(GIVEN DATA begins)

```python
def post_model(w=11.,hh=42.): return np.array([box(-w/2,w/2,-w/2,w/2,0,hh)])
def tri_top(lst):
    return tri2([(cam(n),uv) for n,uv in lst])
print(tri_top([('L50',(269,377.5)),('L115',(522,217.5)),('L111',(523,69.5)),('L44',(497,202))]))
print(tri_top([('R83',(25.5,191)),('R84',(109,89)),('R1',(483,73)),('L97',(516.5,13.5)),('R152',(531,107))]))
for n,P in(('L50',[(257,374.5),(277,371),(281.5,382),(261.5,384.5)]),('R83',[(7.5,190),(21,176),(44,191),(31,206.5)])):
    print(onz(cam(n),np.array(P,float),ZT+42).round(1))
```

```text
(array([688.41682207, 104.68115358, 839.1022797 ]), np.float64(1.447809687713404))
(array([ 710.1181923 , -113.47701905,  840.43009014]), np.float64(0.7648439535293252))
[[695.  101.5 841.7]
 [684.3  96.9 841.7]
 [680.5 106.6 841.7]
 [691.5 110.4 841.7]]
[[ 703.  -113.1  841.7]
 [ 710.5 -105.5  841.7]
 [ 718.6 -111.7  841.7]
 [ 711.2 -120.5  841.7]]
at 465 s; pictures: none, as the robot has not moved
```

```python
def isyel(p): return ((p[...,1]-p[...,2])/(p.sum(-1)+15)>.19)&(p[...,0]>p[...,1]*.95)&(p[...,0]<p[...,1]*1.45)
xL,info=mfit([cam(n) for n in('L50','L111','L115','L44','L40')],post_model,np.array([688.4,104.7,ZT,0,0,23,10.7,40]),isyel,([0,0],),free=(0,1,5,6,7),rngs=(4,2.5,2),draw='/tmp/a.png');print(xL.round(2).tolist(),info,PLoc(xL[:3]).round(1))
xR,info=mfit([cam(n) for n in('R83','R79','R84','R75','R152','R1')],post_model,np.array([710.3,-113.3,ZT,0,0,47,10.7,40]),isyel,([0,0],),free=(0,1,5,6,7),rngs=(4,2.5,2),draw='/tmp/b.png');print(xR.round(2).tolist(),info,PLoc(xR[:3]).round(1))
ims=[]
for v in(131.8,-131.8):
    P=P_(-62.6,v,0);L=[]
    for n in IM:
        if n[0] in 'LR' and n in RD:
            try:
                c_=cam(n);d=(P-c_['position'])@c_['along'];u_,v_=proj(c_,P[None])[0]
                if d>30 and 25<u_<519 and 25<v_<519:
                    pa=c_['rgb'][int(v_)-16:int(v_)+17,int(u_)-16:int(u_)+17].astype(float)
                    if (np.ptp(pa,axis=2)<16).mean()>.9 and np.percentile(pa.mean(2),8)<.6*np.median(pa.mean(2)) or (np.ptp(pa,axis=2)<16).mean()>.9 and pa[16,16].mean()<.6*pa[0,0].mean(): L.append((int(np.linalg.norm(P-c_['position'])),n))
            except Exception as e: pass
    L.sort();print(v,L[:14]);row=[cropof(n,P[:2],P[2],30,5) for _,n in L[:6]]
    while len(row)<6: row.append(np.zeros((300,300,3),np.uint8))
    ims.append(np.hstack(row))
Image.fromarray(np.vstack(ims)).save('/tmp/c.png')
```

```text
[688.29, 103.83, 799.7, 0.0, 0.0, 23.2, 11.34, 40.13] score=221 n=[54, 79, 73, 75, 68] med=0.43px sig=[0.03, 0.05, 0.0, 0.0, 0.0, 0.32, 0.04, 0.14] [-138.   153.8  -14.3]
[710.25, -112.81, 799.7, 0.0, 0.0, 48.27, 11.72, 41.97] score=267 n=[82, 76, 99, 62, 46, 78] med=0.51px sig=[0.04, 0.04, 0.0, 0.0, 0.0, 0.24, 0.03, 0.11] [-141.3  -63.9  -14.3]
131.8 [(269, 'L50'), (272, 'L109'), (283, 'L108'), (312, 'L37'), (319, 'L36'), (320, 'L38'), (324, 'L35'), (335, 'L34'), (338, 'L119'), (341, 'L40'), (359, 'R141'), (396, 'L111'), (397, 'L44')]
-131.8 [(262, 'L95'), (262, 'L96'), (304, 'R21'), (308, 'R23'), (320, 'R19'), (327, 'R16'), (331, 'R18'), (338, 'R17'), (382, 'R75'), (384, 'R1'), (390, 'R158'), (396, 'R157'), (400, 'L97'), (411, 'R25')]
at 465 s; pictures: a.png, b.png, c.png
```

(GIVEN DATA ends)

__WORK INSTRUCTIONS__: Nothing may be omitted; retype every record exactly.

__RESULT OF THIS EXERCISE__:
```python
def post_model(w=11.,hh=42.): return np.array([box(-w/2,w/2,-w/2,w/2,0,hh)])
def tri_top(lst):
    return tri2([(cam(n),uv) for n,uv in lst])
print(tri_top([('L50',(269,377.5)),('L115',(522,217.5)),('L111',(523,69.5)),('L44',(497,202))]))
print(tri_top([('R83',(25.5,191)),('R84',(109,89)),('R1',(483,73)),('L97',(516.5,13.5)),('R152',(531,107))]))
for n,P in(('L50',[(257,374.5),(277,371),(281.5,382),(261.5,384.5)]),('R83',[(7.5,190),(21,176),(44,191),(31,206.5)])):
    print(onz(cam(n),np.array(P,float),ZT+42).round(1))
```

```text
(array([688.41682207, 104.68115358, 839.1022797 ]), np.float64(1.447809687713404))
(array([ 710.1181923 , -113.47701905,  840.43009014]), np.float64(0.7648439535293252))
[[695.  101.5 841.7]
 [684.3  96.9 841.7]
 [680.5 106.6 841.7]
 [691.5 110.4 841.7]]
[[ 703.  -113.1  841.7]
 [ 710.5 -105.5  841.7]
 [ 718.6 -111.7  841.7]
 [ 711.2 -120.5  841.7]]
at 465 s; pictures: none, as the robot has not moved
```

```python
def isyel(p): return ((p[...,1]-p[...,2])/(p.sum(-1)+15)>.19)&(p[...,0]>p[...,1]*.95)&(p[...,0]<p[...,1]*1.45)
xL,info=mfit([cam(n) for n in('L50','L111','L115','L44','L40')],post_model,np.array([688.4,104.7,ZT,0,0,23,10.7,40]),isyel,([0,0],),free=(0,1,5,6,7),rngs=(4,2.5,2),draw='/tmp/a.png');print(xL.round(2).tolist(),info,PLoc(xL[:3]).round(1))
xR,info=mfit([cam(n) for n in('R83','R79','R84','R75','R152','R1')],post_model,np.array([710.3,-113.3,ZT,0,0,47,10.7,40]),isyel,([0,0],),free=(0,1,5,6,7),rngs=(4,2.5,2),draw='/tmp/b.png');print(xR.round(2).tolist(),info,PLoc(xR[:3]).round(1))
ims=[]
for v in(131.8,-131.8):
    P=P_(-62.6,v,0);L=[]
    for n in IM:
        if n[0] in 'LR' and n in RD:
            try:
                c_=cam(n);d=(P-c_['position'])@c_['along'];u_,v_=proj(c_,P[None])[0]
                if d>30 and 25<u_<519 and 25<v_<519:
                    pa=c_['rgb'][int(v_)-16:int(v_)+17,int(u_)-16:int(u_)+17].astype(float)
                    if (np.ptp(pa,axis=2)<16).mean()>.9 and np.percentile(pa.mean(2),8)<.6*np.median(pa.mean(2)) or (np.ptp(pa,axis=2)<16).mean()>.9 and pa[16,16].mean()<.6*pa[0,0].mean(): L.append((int(np.linalg.norm(P-c_['position'])),n))
            except Exception as e: pass
    L.sort();print(v,L[:14]);row=[cropof(n,P[:2],P[2],30,5) for _,n in L[:6]]
    while len(row)<6: row.append(np.zeros((300,300,3),np.uint8))
    ims.append(np.hstack(row))
Image.fromarray(np.vstack(ims)).save('/tmp/c.png')
```

```text
[688.29, 103.83, 799.7, 0.0, 0.0, 23.2, 11.34, 40.13] score=221 n=[54, 79, 73, 75, 68] med=0.43px sig=[0.03, 0.05, 0.0, 0.0, 0.0, 0.32, 0.04, 0.14] [-138.   153.8  -14.3]
[710.25, -112.81, 799.7, 0.0, 0.0, 48.27, 11.72, 41.97] score=267 n=[82, 76, 99, 62, 46, 78] med=0.51px sig=[0.04, 0.04, 0.0, 0.0, 0.0, 0.24, 0.03, 0.11] [-141.3  -63.9  -14.3]
131.8 [(269, 'L50'), (272, 'L109'), (283, 'L108'), (312, 'L37'), (319, 'L36'), (320, 'L38'), (324, 'L35'), (335, 'L34'), (338, 'L119'), (341, 'L40'), (359, 'R141'), (396, 'L111'), (397, 'L44')]
-131.8 [(262, 'L95'), (262, 'L96'), (304, 'R21'), (308, 'R23'), (320, 'R19'), (327, 'R16'), (331, 'R18'), (338, 'R17'), (382, 'R75'), (384, 'R1'), (390, 'R158'), (396, 'R157'), (400, 'L97'), (411, 'R25')]
at 465 s; pictures: a.png, b.png, c.png
```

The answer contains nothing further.